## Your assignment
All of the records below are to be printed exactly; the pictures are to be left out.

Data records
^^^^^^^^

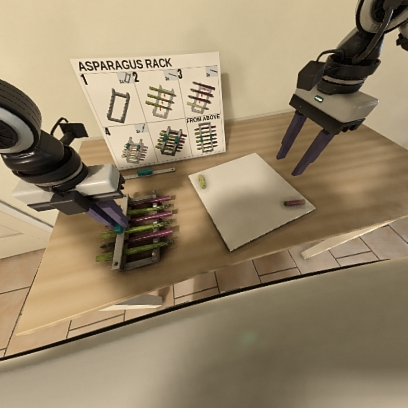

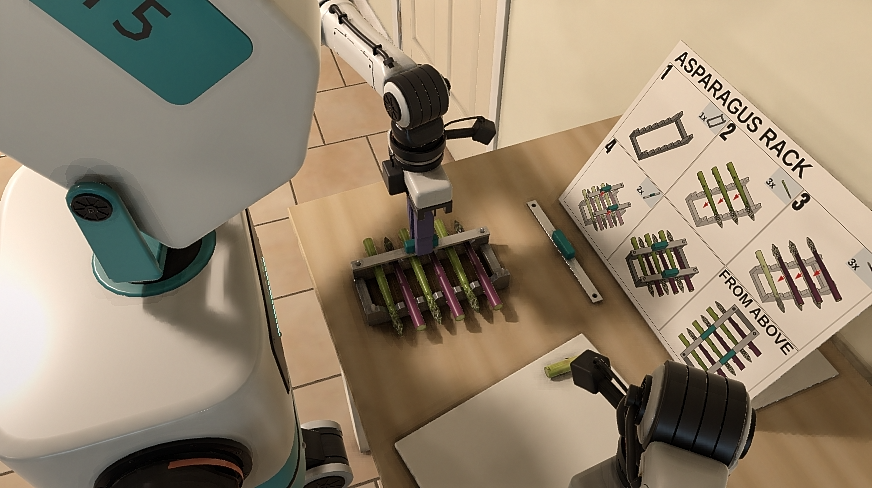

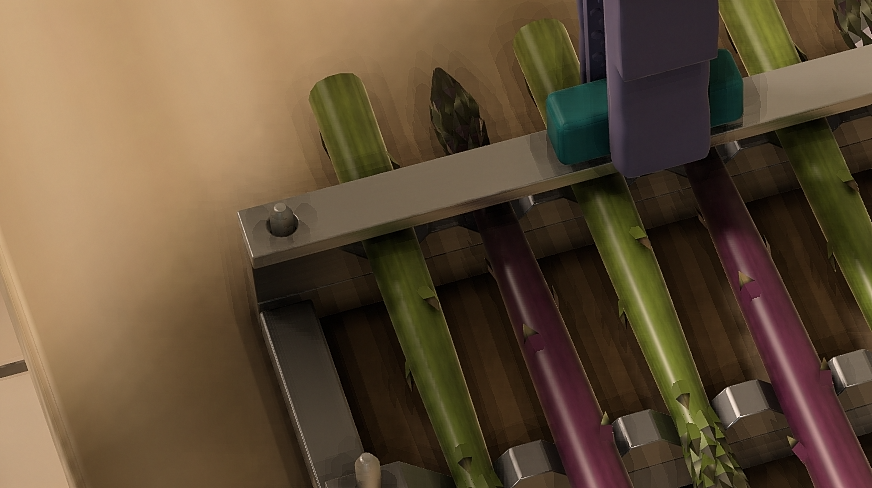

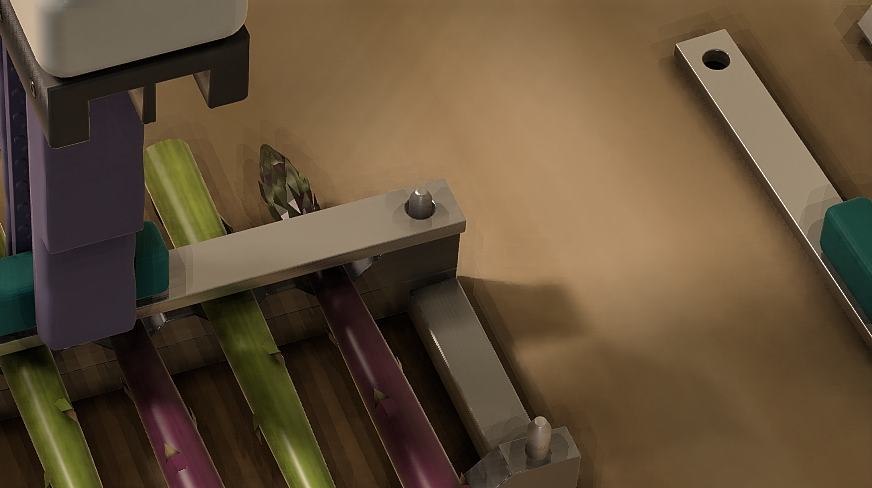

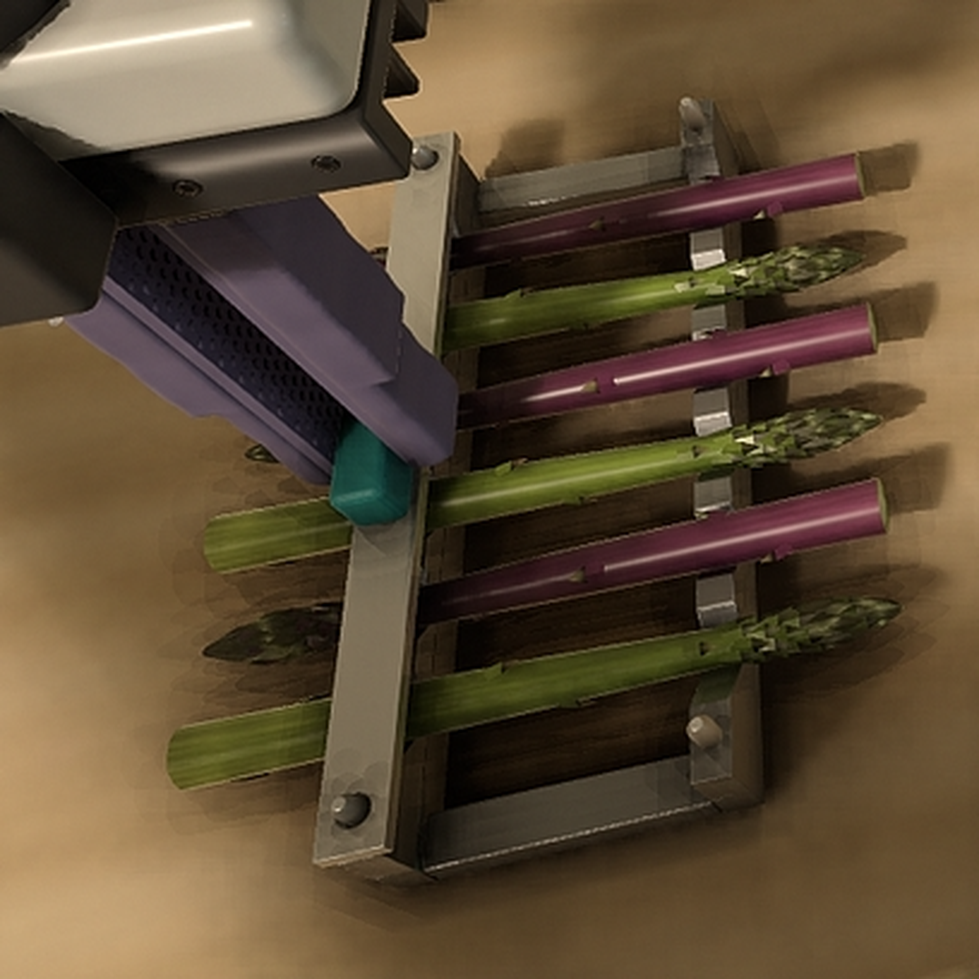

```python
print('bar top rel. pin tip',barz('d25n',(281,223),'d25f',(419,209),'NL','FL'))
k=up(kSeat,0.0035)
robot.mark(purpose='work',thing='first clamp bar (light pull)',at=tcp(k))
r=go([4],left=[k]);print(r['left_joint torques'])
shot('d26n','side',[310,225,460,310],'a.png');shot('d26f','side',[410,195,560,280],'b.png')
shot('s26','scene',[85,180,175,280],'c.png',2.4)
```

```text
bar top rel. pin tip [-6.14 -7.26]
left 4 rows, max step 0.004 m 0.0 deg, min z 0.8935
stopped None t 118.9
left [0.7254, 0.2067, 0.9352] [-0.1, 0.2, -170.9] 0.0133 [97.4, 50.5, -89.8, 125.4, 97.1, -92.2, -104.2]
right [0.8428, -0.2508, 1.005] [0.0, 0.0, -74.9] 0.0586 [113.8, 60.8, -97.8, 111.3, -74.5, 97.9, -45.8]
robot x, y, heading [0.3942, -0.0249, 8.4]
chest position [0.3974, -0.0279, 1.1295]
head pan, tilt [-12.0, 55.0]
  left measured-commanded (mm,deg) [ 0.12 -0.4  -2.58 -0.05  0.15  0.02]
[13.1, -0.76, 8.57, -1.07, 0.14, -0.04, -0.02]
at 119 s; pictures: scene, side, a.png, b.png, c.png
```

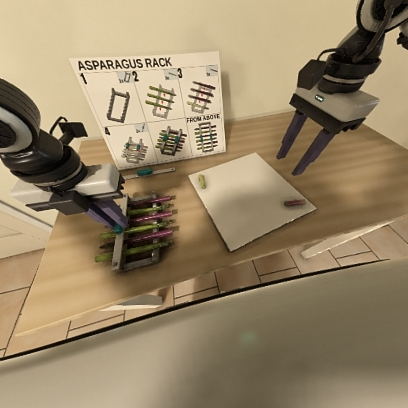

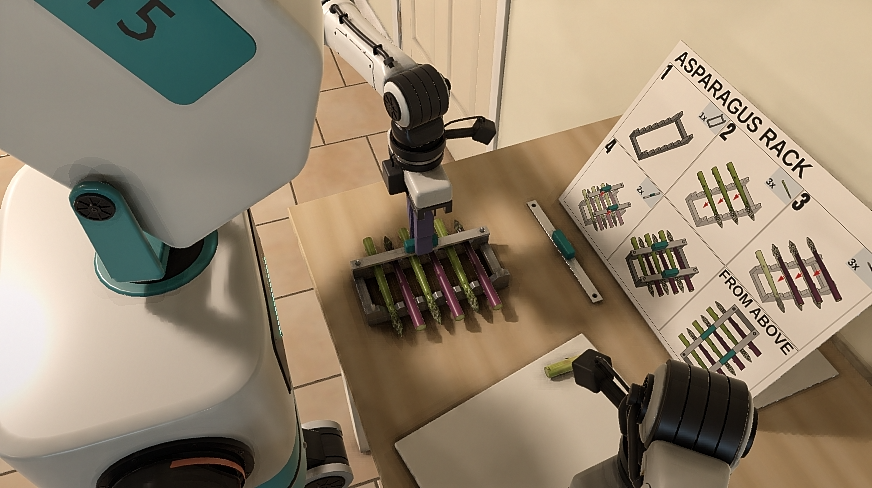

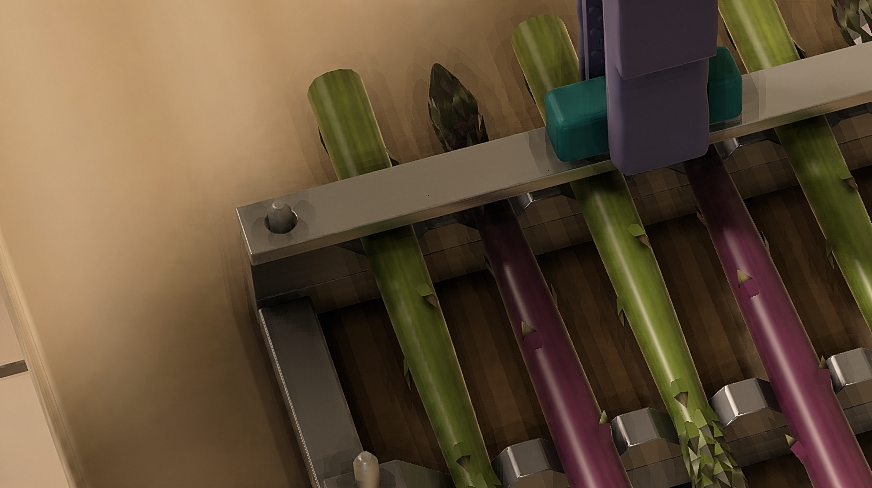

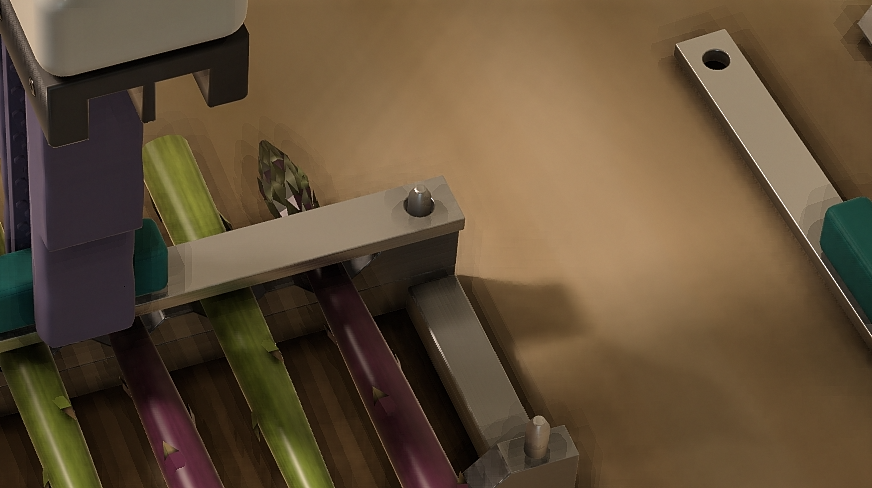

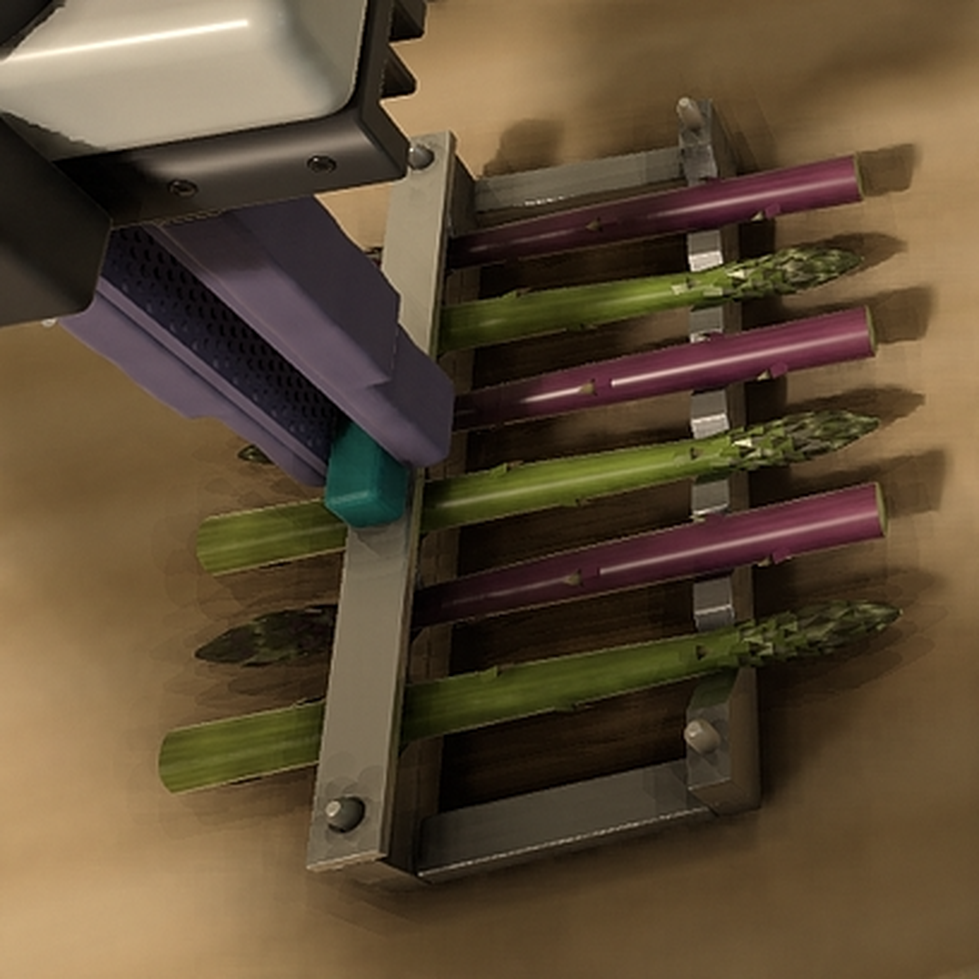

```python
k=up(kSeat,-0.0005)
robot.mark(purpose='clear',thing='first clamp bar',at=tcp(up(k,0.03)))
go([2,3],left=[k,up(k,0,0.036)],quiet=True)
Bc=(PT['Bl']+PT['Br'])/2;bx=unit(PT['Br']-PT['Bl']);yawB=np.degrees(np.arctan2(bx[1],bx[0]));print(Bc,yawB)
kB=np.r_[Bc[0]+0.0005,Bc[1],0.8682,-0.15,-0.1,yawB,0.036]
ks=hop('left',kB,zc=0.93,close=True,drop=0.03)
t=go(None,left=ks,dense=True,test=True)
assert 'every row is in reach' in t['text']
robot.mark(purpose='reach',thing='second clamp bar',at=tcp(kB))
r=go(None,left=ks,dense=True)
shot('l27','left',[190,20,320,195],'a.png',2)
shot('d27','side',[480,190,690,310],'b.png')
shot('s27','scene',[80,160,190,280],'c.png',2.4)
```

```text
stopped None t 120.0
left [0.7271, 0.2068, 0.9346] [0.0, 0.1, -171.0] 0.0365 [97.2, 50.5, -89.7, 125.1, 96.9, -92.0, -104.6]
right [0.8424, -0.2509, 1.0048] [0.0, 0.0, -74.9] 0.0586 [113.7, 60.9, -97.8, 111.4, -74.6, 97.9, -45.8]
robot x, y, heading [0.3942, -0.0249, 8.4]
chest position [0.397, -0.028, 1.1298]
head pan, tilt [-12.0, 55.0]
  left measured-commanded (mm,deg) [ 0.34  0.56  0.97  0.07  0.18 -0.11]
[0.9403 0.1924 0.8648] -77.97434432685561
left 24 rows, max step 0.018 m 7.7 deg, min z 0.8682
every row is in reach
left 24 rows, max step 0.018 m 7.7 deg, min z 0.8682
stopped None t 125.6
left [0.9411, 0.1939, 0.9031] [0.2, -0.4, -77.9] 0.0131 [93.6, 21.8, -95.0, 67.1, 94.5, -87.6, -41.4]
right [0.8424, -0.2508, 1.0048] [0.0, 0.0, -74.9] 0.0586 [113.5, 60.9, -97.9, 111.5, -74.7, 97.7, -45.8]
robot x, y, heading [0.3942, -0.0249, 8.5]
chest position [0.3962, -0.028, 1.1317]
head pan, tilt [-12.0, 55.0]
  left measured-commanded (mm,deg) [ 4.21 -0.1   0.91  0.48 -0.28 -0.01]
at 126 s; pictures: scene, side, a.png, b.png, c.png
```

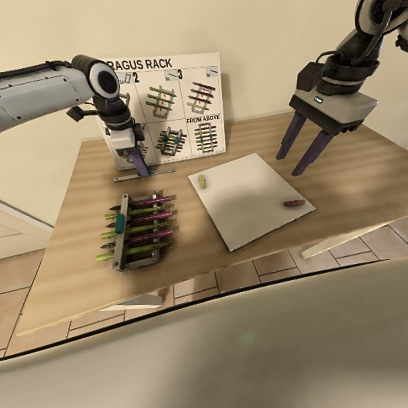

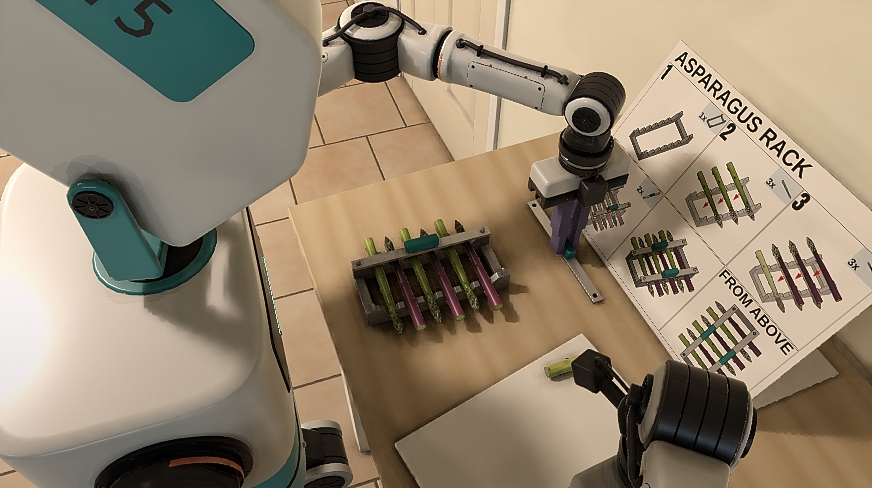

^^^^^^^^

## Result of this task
```python
print('bar top rel. pin tip',barz('d25n',(281,223),'d25f',(419,209),'NL','FL'))
k=up(kSeat,0.0035)
robot.mark(purpose='work',thing='first clamp bar (light pull)',at=tcp(k))
r=go([4],left=[k]);print(r['left_joint torques'])
shot('d26n','side',[310,225,460,310],'a.png');shot('d26f','side',[410,195,560,280],'b.png')
shot('s26','scene',[85,180,175,280],'c.png',2.4)
```

```text
bar top rel. pin tip [-6.14 -7.26]
left 4 rows, max step 0.004 m 0.0 deg, min z 0.8935
stopped None t 118.9
left [0.7254, 0.2067, 0.9352] [-0.1, 0.2, -170.9] 0.0133 [97.4, 50.5, -89.8, 125.4, 97.1, -92.2, -104.2]
right [0.8428, -0.2508, 1.005] [0.0, 0.0, -74.9] 0.0586 [113.8, 60.8, -97.8, 111.3, -74.5, 97.9, -45.8]
robot x, y, heading [0.3942, -0.0249, 8.4]
chest position [0.3974, -0.0279, 1.1295]
head pan, tilt [-12.0, 55.0]
  left measured-commanded (mm,deg) [ 0.12 -0.4  -2.58 -0.05  0.15  0.02]
[13.1, -0.76, 8.57, -1.07, 0.14, -0.04, -0.02]
at 119 s; pictures: scene, side, a.png, b.png, c.png
```






```python
k=up(kSeat,-0.0005)
robot.mark(purpose='clear',thing='first clamp bar',at=tcp(up(k,0.03)))
go([2,3],left=[k,up(k,0,0.036)],quiet=True)
Bc=(PT['Bl']+PT['Br'])/2;bx=unit(PT['Br']-PT['Bl']);yawB=np.degrees(np.arctan2(bx[1],bx[0]));print(Bc,yawB)
kB=np.r_[Bc[0]+0.0005,Bc[1],0.8682,-0.15,-0.1,yawB,0.036]
ks=hop('left',kB,zc=0.93,close=True,drop=0.03)
t=go(None,left=ks,dense=True,test=True)
assert 'every row is in reach' in t['text']
robot.mark(purpose='reach',thing='second clamp bar',at=tcp(kB))
r=go(None,left=ks,dense=True)
shot('l27','left',[190,20,320,195],'a.png',2)
shot('d27','side',[480,190,690,310],'b.png')
shot('s27','scene',[80,160,190,280],'c.png',2.4)
```

```text
stopped None t 120.0
left [0.7271, 0.2068, 0.9346] [0.0, 0.1, -171.0] 0.0365 [97.2, 50.5, -89.7, 125.1, 96.9, -92.0, -104.6]
right [0.8424, -0.2509, 1.0048] [0.0, 0.0, -74.9] 0.0586 [113.7, 60.9, -97.8, 111.4, -74.6, 97.9, -45.8]
robot x, y, heading [0.3942, -0.0249, 8.4]
chest position [0.397, -0.028, 1.1298]
head pan, tilt [-12.0, 55.0]
  left measured-commanded (mm,deg) [ 0.34  0.56  0.97  0.07  0.18 -0.11]
[0.9403 0.1924 0.8648] -77.97434432685561
left 24 rows, max step 0.018 m 7.7 deg, min z 0.8682
every row is in reach
left 24 rows, max step 0.018 m 7.7 deg, min z 0.8682
stopped None t 125.6
left [0.9411, 0.1939, 0.9031] [0.2, -0.4, -77.9] 0.0131 [93.6, 21.8, -95.0, 67.1, 94.5, -87.6, -41.4]
right [0.8424, -0.2508, 1.0048] [0.0, 0.0, -74.9] 0.0586 [113.5, 60.9, -97.9, 111.5, -74.7, 97.7, -45.8]
robot x, y, heading [0.3942, -0.0249, 8.5]
chest position [0.3962, -0.028, 1.1317]
head pan, tilt [-12.0, 55.0]
  left measured-commanded (mm,deg) [ 4.21 -0.1   0.91  0.48 -0.28 -0.01]
at 126 s; pictures: scene, side, a.png, b.png, c.png
```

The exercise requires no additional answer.